Ho due ore di nulla e mi siedo a prender i miei raggi, a leggere dell’Etiopia e del Land grabbing. Fa fin caldo, arrotolo le maniche e metto gli occhiali da sole.
Sulle panchine una ragazza alza la gonna per abbronzarsi le gambe, una signora legge Paris Match, che è forse la sola rimasta. Una signora siede a cavalcioni, dando le spalle al sole, che brucia, se sei nato sopra la Loira. Una suora, che ormai mi dà lo stesso senso di esotico di una petite tonkinoise in una canzone coloniale. Due innamorati, lui nero che divora un grec e le patate fritte da un contenitore, lei bionda sfoglia una rivista con la svogliatezza di quando ti va tutto bene. “Se consideri la qualità, non l’abbiamo neanche pagato tanto…” dice lui, riferendosi a una cosa cattiva che ha comunque pagato qualche euro, e io non so.
Mi godo il caldo e la quiete che il boulevard non rumoreggia e i rumori son rumori intimi, di case, di radio e bambini, di piatti sbatacchiati. E mi pento, e son contento del pentimento, di aver messo calzini troppo pesanti.
Bellissimo, sai, questo racconto, un fotogramma di alcuni istanti, persone, colori, un luogo definito e vero.
E’ un piacere leggerti, scrivi di più, dai 😉
Eh! Sei sempre così gentile, grazie! Vorrei!
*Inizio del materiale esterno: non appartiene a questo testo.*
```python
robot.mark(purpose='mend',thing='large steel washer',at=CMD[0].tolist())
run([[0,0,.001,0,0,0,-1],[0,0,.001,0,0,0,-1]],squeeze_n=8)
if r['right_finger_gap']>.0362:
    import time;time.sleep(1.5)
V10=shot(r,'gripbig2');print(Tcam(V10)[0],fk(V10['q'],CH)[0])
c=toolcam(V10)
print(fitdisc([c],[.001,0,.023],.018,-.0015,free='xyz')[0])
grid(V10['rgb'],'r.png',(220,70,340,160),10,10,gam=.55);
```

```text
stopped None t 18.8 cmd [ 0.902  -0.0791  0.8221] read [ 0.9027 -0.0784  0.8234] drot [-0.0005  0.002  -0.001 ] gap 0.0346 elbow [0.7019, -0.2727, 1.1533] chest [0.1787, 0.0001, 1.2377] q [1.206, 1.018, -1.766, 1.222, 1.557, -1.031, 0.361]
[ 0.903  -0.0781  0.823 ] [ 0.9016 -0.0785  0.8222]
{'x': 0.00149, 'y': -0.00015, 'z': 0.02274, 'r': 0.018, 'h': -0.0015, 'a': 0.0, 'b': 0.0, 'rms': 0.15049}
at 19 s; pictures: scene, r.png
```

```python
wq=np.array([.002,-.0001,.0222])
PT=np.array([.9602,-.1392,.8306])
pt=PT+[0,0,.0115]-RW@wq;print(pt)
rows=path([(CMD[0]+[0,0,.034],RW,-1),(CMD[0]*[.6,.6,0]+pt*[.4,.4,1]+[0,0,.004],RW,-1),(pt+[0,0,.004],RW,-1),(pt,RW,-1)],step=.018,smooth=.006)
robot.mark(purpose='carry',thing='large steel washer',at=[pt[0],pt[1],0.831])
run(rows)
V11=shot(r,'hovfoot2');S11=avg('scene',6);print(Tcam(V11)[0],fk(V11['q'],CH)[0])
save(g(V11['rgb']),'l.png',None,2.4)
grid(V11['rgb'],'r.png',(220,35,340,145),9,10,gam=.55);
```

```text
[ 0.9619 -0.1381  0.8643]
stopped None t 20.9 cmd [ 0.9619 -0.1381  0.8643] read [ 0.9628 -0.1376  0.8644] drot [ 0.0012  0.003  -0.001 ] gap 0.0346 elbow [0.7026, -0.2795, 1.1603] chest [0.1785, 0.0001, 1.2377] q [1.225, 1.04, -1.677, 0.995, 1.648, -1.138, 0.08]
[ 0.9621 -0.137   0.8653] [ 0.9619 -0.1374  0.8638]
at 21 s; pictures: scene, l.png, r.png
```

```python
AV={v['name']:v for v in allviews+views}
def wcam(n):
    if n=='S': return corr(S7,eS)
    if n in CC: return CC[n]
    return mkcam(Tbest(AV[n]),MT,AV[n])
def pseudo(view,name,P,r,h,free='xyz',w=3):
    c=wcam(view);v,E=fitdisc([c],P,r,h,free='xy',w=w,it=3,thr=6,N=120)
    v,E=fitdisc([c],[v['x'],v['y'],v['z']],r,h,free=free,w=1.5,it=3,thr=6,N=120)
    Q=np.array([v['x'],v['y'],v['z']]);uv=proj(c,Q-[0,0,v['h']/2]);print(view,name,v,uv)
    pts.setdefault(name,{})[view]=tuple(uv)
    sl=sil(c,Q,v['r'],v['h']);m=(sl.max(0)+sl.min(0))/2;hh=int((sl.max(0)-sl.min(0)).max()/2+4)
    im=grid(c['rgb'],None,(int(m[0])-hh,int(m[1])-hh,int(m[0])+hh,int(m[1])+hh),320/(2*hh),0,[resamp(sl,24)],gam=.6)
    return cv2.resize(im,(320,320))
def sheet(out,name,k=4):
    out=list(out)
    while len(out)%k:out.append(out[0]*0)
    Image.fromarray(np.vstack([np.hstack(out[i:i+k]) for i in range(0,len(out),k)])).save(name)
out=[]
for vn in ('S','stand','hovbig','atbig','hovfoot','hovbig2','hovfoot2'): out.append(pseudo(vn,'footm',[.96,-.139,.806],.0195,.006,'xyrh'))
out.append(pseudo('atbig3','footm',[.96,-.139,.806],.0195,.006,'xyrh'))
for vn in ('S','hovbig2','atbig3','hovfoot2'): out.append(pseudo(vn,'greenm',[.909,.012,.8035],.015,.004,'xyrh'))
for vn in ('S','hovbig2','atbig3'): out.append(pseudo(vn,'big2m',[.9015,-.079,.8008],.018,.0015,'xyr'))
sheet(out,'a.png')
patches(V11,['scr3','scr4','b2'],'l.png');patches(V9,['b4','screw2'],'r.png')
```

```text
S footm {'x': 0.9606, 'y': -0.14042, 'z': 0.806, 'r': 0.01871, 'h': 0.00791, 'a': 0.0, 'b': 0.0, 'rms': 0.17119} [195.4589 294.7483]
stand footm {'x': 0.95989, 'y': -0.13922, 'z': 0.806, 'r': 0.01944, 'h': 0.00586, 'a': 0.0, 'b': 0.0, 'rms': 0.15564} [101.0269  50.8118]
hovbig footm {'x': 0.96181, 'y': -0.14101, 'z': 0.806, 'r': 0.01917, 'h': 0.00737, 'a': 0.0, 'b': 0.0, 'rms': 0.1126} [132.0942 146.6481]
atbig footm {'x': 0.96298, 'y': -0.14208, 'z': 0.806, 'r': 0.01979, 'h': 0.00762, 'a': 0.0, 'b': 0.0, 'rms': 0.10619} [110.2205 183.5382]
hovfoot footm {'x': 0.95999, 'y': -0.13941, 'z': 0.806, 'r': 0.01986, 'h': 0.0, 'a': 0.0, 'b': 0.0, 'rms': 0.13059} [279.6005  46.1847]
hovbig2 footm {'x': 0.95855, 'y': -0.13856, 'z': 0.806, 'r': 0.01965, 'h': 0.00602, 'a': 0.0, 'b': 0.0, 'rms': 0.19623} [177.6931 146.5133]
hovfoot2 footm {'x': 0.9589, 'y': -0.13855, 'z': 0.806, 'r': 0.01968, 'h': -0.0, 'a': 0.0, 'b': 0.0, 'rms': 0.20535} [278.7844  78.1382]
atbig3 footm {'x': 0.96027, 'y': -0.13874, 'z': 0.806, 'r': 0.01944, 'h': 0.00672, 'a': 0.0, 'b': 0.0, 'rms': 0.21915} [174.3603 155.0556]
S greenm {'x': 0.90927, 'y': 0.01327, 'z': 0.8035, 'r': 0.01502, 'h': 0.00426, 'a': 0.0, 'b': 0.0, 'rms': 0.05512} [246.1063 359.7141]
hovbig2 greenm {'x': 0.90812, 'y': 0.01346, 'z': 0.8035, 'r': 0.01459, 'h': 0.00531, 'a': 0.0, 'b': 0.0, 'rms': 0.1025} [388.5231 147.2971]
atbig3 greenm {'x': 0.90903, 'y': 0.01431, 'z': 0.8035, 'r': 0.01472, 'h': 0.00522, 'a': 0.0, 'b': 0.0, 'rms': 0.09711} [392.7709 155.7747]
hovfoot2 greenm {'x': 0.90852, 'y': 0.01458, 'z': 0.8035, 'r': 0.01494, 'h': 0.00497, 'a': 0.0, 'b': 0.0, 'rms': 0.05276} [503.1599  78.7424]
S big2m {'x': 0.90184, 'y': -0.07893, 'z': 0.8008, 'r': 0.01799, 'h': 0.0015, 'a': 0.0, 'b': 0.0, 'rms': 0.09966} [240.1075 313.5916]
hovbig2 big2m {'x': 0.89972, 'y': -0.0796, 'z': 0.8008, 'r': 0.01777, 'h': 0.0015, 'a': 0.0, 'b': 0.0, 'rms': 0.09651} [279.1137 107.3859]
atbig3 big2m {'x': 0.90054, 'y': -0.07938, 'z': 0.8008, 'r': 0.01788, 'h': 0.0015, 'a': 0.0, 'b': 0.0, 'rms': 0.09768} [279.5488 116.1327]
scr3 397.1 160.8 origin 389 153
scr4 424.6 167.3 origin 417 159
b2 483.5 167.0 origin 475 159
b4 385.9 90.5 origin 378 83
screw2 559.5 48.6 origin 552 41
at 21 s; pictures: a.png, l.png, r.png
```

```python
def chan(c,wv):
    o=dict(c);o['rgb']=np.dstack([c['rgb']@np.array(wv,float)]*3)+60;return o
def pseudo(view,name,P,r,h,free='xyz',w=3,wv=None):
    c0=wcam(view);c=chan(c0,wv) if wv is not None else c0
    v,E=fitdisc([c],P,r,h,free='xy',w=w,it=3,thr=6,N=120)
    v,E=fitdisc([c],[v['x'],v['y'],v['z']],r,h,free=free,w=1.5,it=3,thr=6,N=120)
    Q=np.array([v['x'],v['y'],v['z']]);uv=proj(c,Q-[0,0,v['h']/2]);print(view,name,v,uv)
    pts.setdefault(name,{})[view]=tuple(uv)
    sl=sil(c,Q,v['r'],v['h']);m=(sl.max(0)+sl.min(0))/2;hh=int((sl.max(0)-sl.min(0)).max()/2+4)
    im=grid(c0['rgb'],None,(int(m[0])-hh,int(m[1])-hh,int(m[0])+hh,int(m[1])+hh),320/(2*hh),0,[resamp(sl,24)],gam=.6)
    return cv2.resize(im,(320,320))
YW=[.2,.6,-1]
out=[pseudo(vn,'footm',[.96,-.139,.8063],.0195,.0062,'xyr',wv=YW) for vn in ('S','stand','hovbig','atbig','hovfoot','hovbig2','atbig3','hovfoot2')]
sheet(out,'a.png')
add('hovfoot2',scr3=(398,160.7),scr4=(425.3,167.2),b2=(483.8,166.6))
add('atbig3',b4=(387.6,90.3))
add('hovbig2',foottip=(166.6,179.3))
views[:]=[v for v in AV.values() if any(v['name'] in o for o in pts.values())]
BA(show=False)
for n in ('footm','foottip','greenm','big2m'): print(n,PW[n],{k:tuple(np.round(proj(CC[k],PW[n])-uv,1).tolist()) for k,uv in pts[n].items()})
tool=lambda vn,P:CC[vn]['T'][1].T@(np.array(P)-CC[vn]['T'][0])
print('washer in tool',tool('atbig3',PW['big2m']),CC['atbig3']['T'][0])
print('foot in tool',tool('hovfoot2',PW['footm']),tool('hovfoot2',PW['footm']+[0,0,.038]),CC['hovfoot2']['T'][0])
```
Dovrei trovare pace e tempo!
stai diventando molto francese, sai? questa descrizione era un po’ amelie poulain e un po’ pennac. ci piace.
tu trovi? non so, sai? mi sento pascoliano, piuttosto…
ti dirò: dopo le superiori, credo di non aver mai più dedicato mezza frazione di secondo a pensare a pascoli. neanche studiando lettere. per questo mi viene più spontanea amelie.